43- Sabatier habla extensamente del contraste entre quien sirve a Dios por puro amor y quien le sirve por interés de la recompensa, y pretende que el primero es el espíritu franciscano, y el segundo el que anima a los príncipes de la iglesia. Pero tal oposición es pura fantasía. Francisco, en su predicación, se apoyaba sin cesar en la consideración del premio y del castigo. En el Capítulo de las Esteras pronunció estas palabras, cuyo sentido es bien claro: «Hijos míos, grandes cosas hemos prometido, pero mucho mayores son las que Dios nos ha prometido a nosotros; mantengamos lo que nosotros hemos prometido y esperemos con certeza lo que nos ha sido prometido. Breve es el deleite del mundo, pero la pena que le sigue después es perpetua. Pequeño es el padecer de esta vida, pero la gloria de la otra vida es infinita» (Flor 18; 2 Cel 191). Su Carta a todos los fieles está basada toda ella en la idea de la recompensa, y en el cap. IX de la Regla de 1223 recomienda a sus frailes, como tema de predicación, «los vicios y las virtudes, la pena y la gloria» (2 R 9,4). Abundando en la mima idea, el Beato Juan de Parma pone en boca de «Dama Pobreza» estas palabras que dirige a sus fieles: «No os acobarde la magnitud de la lucha, que mayor ha de ser la recompensa» (Sacrum Commercium). Toda esta obra de Juan de Parma, que pertenece al campo franciscano más riguroso e intransigente, está saturada del pensamiento de una «recompensa» que extrañamente parece disgustar a Sabatier, quien igualmente debería lamentarla también en Cristo (Mt 6,1) y en San Pablo (Rm 8,18).

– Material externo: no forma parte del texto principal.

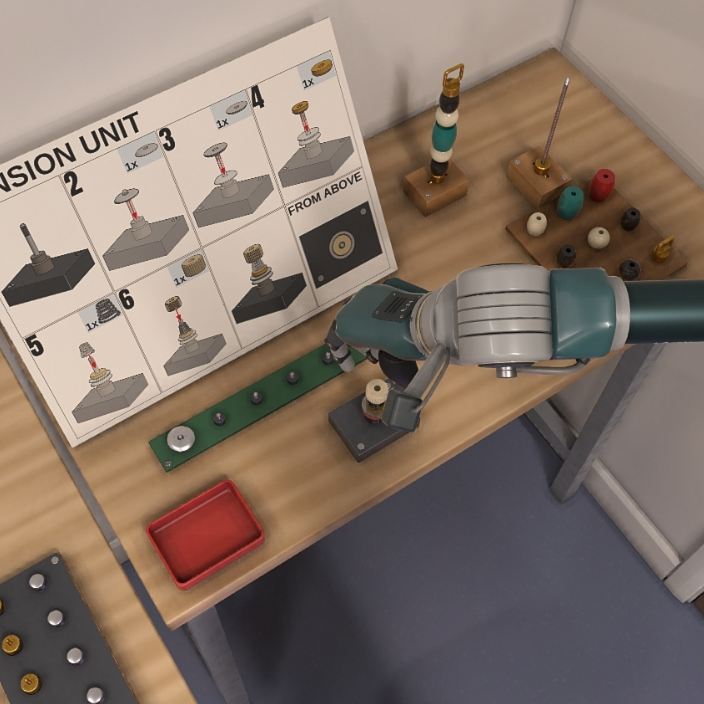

44- Cf. la Primera consideración sobre la Llagas, en el apéndice de las Florecillas.- El Casentino es el valle superior del Arno.- Nunca consintió Francisco en que se le diese documento que le asegurase derecho alguno sobre el Alverna. Sólo después de su muerte, en 1274, los hijos de Orlando hicieron formal donación de aquel monte a la Orden, donación cuyo texto puede verse en el Bullarium Franciscanum de Sbaralea (Roma 1768, t. IV, p. 156, nota h), y es copia del original existente en el archivo de Borgo San Sepolcro. Allí leemos que los hijos del conde ratifican, por orden expresa de éste, una donación que hasta entonces no se había hecho más que de viva voz y sin escrito alguno. Al mismo tiempo los hijos de Orlando de Chiusi hacen al convento del Alverna formal donación de algunas reliquias de S. Francisco y del cordón de cuero que éste ciñera a su padre cuando le admitió en la Tercera Orden.

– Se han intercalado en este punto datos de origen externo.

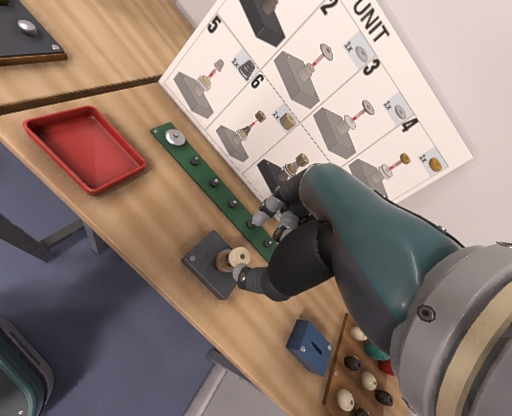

45- Celano dice que este segundo viaje lo emprendió Francisco poco tiempo después de su vuelta de Eslavonia (1 Cel 56). Sabatier coloca la fecha de este viaje en 1214-1215.

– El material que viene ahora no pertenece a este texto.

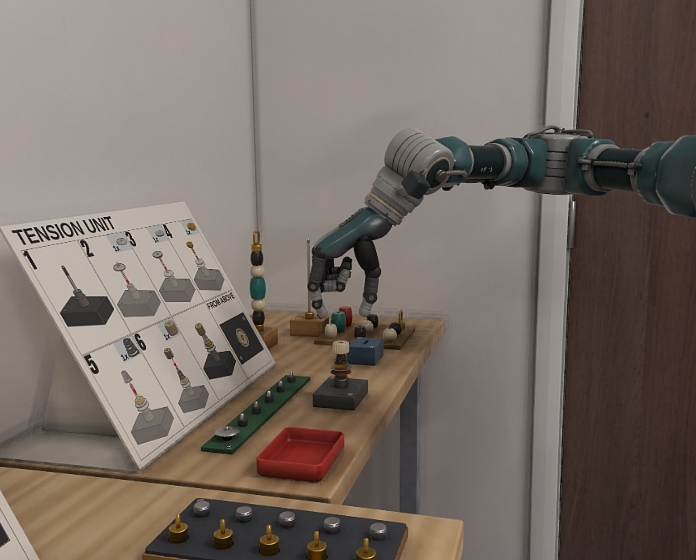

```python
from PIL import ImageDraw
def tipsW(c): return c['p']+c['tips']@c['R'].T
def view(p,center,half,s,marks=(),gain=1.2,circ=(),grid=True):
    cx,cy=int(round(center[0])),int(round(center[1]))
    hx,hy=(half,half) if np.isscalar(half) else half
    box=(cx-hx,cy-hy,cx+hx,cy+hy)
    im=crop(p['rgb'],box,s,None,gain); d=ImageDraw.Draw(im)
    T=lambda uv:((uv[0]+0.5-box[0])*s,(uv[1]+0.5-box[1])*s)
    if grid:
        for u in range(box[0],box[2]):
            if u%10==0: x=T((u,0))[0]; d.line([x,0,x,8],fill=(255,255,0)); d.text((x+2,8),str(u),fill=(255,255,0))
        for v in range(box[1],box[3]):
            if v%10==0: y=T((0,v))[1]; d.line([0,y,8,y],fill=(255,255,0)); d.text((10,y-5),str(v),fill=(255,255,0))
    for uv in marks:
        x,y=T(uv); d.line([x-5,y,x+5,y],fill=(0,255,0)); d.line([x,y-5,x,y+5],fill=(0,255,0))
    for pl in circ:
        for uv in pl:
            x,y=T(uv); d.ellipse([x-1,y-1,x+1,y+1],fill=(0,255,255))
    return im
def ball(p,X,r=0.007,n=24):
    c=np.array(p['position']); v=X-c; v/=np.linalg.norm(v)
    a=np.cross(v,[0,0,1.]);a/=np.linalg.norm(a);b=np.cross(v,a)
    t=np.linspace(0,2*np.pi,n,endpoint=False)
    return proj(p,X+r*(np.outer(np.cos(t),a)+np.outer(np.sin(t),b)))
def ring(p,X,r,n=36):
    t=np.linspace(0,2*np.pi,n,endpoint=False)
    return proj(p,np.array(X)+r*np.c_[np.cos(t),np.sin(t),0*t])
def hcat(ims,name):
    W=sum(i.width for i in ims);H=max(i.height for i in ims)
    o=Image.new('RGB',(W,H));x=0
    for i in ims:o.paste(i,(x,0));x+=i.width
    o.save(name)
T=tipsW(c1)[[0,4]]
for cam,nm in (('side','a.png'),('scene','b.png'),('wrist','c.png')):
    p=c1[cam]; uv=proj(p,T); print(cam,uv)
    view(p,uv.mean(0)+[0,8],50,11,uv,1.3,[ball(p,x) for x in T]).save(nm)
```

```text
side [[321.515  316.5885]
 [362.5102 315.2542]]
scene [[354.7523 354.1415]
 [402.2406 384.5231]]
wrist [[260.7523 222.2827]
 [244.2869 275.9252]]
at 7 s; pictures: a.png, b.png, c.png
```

46- 1 Cel 57.- Los biógrafos posteriores hacen llegar esta vez a Francisco hasta Santiago de Compostela, atribuyéndole una multitud de fundaciones de conventos en España, Piamonte y el Mediodía de Francia (AF III, p. 9); pero los Bolandistas rechazan abiertamente todas estas tradiciones. Lo que sí es cierto es lo que dice Lucas de Tuy en su Hist. univ., el año 1217: «Por esta fecha los frailes menores construyeron conventos en toda España» (Acta SS., oct. II, p. 603, n. 303).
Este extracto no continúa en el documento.